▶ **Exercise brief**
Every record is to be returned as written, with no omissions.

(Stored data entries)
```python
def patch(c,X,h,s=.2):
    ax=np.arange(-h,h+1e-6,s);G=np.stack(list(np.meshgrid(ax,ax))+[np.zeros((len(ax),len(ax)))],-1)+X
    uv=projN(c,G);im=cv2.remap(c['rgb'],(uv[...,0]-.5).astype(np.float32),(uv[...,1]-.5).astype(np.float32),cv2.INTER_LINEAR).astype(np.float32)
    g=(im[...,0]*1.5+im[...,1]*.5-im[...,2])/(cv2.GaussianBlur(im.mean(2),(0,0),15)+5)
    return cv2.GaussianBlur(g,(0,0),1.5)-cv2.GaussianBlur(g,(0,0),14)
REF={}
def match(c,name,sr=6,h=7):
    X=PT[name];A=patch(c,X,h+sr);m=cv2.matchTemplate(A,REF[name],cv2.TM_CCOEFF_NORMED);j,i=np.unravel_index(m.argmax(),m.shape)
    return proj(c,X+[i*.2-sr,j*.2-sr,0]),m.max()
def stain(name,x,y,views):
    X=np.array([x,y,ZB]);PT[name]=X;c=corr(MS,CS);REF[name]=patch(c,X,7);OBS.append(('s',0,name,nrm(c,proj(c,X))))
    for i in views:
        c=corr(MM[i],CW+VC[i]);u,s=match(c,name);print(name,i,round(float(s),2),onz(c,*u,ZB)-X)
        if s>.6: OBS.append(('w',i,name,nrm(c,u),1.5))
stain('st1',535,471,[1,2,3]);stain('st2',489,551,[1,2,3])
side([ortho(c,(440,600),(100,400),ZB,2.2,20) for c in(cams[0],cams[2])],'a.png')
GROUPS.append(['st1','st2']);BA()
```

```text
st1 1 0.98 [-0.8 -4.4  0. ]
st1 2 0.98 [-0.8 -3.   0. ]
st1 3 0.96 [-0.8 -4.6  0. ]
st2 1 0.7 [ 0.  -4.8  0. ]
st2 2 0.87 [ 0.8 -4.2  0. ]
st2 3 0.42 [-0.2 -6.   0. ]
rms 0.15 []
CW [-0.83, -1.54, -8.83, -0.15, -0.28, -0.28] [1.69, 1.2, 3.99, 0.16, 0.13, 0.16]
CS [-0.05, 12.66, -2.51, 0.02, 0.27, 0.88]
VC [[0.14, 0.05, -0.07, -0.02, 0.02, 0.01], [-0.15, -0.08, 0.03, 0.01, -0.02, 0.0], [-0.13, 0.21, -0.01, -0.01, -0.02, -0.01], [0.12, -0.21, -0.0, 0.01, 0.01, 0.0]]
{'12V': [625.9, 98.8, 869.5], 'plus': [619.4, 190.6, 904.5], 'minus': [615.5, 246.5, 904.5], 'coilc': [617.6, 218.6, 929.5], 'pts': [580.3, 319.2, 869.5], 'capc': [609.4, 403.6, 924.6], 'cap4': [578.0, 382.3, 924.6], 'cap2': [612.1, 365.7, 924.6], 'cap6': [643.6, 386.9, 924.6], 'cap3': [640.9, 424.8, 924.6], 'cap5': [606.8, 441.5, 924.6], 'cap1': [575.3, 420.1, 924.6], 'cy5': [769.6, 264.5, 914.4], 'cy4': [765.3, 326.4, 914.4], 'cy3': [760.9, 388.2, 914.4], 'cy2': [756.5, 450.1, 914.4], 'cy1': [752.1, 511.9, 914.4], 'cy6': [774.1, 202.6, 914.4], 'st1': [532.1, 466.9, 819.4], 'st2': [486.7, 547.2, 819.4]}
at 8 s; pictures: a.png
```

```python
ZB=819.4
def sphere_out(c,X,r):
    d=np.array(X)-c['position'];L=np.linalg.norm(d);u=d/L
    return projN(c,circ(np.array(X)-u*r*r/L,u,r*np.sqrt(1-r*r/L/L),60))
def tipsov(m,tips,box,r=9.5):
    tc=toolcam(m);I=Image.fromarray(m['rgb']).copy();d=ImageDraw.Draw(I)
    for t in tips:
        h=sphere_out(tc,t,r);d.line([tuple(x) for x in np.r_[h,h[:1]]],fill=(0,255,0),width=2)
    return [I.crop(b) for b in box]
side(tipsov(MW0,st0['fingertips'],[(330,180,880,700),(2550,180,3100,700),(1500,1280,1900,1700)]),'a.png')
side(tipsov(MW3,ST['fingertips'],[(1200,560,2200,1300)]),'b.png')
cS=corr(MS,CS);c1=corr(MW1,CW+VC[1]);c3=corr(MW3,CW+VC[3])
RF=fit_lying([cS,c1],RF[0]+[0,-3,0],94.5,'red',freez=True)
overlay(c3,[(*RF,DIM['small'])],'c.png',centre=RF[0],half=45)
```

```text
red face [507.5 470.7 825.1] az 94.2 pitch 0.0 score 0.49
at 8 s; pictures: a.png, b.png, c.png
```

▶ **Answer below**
```python
def patch(c,X,h,s=.2):
    ax=np.arange(-h,h+1e-6,s);G=np.stack(list(np.meshgrid(ax,ax))+[np.zeros((len(ax),len(ax)))],-1)+X
    uv=projN(c,G);im=cv2.remap(c['rgb'],(uv[...,0]-.5).astype(np.float32),(uv[...,1]-.5).astype(np.float32),cv2.INTER_LINEAR).astype(np.float32)
    g=(im[...,0]*1.5+im[...,1]*.5-im[...,2])/(cv2.GaussianBlur(im.mean(2),(0,0),15)+5)
    return cv2.GaussianBlur(g,(0,0),1.5)-cv2.GaussianBlur(g,(0,0),14)
REF={}
def match(c,name,sr=6,h=7):
    X=PT[name];A=patch(c,X,h+sr);m=cv2.matchTemplate(A,REF[name],cv2.TM_CCOEFF_NORMED);j,i=np.unravel_index(m.argmax(),m.shape)
    return proj(c,X+[i*.2-sr,j*.2-sr,0]),m.max()
def stain(name,x,y,views):
    X=np.array([x,y,ZB]);PT[name]=X;c=corr(MS,CS);REF[name]=patch(c,X,7);OBS.append(('s',0,name,nrm(c,proj(c,X))))
    for i in views:
        c=corr(MM[i],CW+VC[i]);u,s=match(c,name);print(name,i,round(float(s),2),onz(c,*u,ZB)-X)
        if s>.6: OBS.append(('w',i,name,nrm(c,u),1.5))
stain('st1',535,471,[1,2,3]);stain('st2',489,551,[1,2,3])
side([ortho(c,(440,600),(100,400),ZB,2.2,20) for c in(cams[0],cams[2])],'a.png')
GROUPS.append(['st1','st2']);BA()
```

```text
st1 1 0.98 [-0.8 -4.4  0. ]
st1 2 0.98 [-0.8 -3.   0. ]
st1 3 0.96 [-0.8 -4.6  0. ]
st2 1 0.7 [ 0.  -4.8  0. ]
st2 2 0.87 [ 0.8 -4.2  0. ]
st2 3 0.42 [-0.2 -6.   0. ]
rms 0.15 []
CW [-0.83, -1.54, -8.83, -0.15, -0.28, -0.28] [1.69, 1.2, 3.99, 0.16, 0.13, 0.16]
CS [-0.05, 12.66, -2.51, 0.02, 0.27, 0.88]
VC [[0.14, 0.05, -0.07, -0.02, 0.02, 0.01], [-0.15, -0.08, 0.03, 0.01, -0.02, 0.0], [-0.13, 0.21, -0.01, -0.01, -0.02, -0.01], [0.12, -0.21, -0.0, 0.01, 0.01, 0.0]]
{'12V': [625.9, 98.8, 869.5], 'plus': [619.4, 190.6, 904.5], 'minus': [615.5, 246.5, 904.5], 'coilc': [617.6, 218.6, 929.5], 'pts': [580.3, 319.2, 869.5], 'capc': [609.4, 403.6, 924.6], 'cap4': [578.0, 382.3, 924.6], 'cap2': [612.1, 365.7, 924.6], 'cap6': [643.6, 386.9, 924.6], 'cap3': [640.9, 424.8, 924.6], 'cap5': [606.8, 441.5, 924.6], 'cap1': [575.3, 420.1, 924.6], 'cy5': [769.6, 264.5, 914.4], 'cy4': [765.3, 326.4, 914.4], 'cy3': [760.9, 388.2, 914.4], 'cy2': [756.5, 450.1, 914.4], 'cy1': [752.1, 511.9, 914.4], 'cy6': [774.1, 202.6, 914.4], 'st1': [532.1, 466.9, 819.4], 'st2': [486.7, 547.2, 819.4]}
at 8 s; pictures: a.png
```

```python
ZB=819.4
def sphere_out(c,X,r):
    d=np.array(X)-c['position'];L=np.linalg.norm(d);u=d/L
    return projN(c,circ(np.array(X)-u*r*r/L,u,r*np.sqrt(1-r*r/L/L),60))
def tipsov(m,tips,box,r=9.5):
    tc=toolcam(m);I=Image.fromarray(m['rgb']).copy();d=ImageDraw.Draw(I)
    for t in tips:
        h=sphere_out(tc,t,r);d.line([tuple(x) for x in np.r_[h,h[:1]]],fill=(0,255,0),width=2)
    return [I.crop(b) for b in box]
side(tipsov(MW0,st0['fingertips'],[(330,180,880,700),(2550,180,3100,700),(1500,1280,1900,1700)]),'a.png')
side(tipsov(MW3,ST['fingertips'],[(1200,560,2200,1300)]),'b.png')
cS=corr(MS,CS);c1=corr(MW1,CW+VC[1]);c3=corr(MW3,CW+VC[3])
RF=fit_lying([cS,c1],RF[0]+[0,-3,0],94.5,'red',freez=True)
overlay(c3,[(*RF,DIM['small'])],'c.png',centre=RF[0],half=45)
```

```text
red face [507.5 470.7 825.1] az 94.2 pitch 0.0 score 0.49
at 8 s; pictures: a.png, b.png, c.png
```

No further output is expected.